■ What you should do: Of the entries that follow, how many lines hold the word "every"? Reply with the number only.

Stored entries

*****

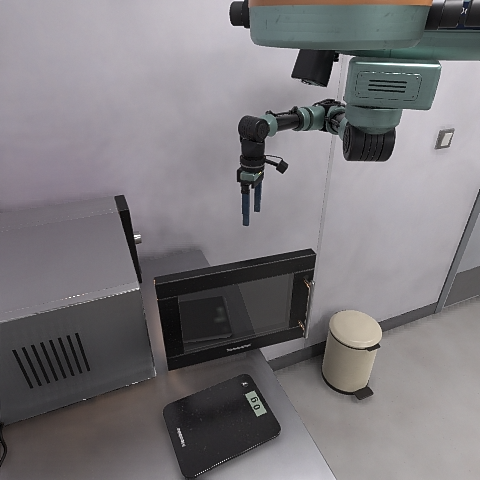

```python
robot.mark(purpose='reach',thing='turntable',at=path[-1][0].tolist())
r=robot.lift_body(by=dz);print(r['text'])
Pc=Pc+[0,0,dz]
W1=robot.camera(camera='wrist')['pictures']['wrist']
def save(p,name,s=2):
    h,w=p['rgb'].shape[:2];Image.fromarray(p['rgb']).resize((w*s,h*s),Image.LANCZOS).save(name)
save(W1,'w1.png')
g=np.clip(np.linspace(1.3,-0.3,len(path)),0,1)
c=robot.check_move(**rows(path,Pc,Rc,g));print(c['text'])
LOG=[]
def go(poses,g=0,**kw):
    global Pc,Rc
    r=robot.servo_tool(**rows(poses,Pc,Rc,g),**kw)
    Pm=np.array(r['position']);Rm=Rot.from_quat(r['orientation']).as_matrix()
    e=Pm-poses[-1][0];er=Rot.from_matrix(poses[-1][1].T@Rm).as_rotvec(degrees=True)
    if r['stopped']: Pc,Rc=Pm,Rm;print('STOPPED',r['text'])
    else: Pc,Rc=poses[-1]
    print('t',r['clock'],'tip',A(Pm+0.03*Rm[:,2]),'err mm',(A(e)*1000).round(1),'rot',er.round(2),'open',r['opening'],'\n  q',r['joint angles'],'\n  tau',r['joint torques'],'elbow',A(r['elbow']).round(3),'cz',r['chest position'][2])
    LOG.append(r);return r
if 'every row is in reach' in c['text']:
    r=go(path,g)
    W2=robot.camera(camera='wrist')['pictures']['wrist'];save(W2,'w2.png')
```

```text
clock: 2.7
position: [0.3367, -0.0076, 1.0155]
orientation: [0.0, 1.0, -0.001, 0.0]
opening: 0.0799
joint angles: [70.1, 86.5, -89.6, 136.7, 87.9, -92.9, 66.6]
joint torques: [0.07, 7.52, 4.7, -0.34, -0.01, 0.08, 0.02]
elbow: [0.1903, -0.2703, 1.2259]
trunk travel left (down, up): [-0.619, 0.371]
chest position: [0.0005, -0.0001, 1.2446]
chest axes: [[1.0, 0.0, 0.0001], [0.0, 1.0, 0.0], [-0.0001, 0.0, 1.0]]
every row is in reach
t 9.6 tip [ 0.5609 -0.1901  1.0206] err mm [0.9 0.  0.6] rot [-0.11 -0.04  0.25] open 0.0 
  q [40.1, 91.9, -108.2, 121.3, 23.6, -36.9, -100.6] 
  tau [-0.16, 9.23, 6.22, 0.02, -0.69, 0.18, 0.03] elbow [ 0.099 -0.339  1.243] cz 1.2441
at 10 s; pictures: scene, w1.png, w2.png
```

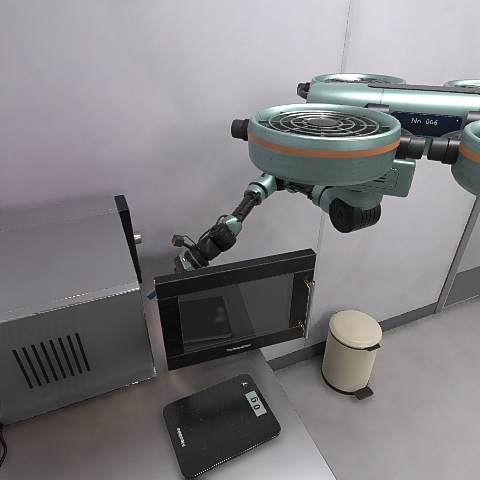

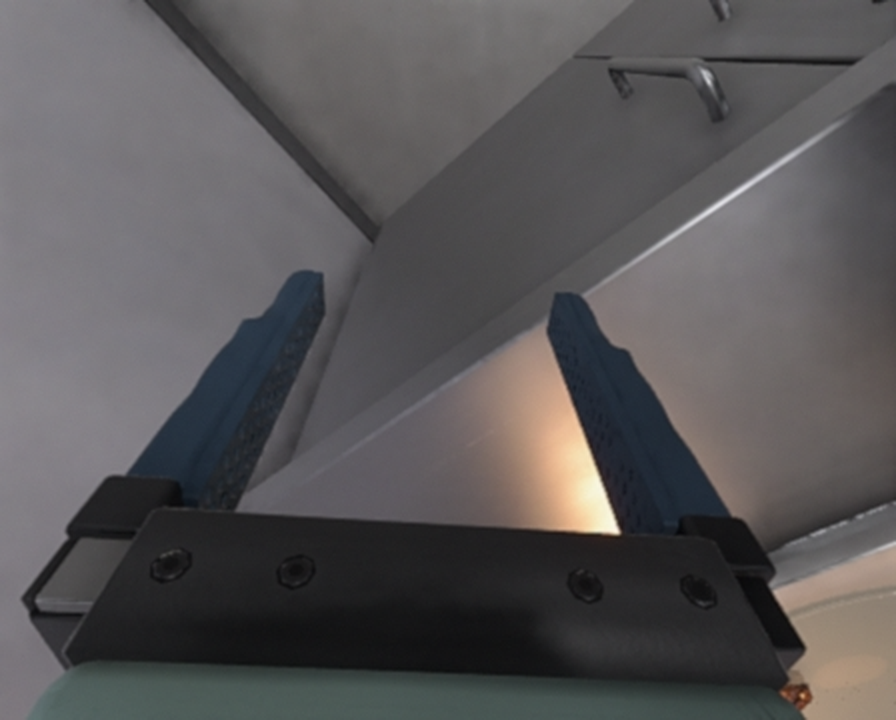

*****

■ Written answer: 2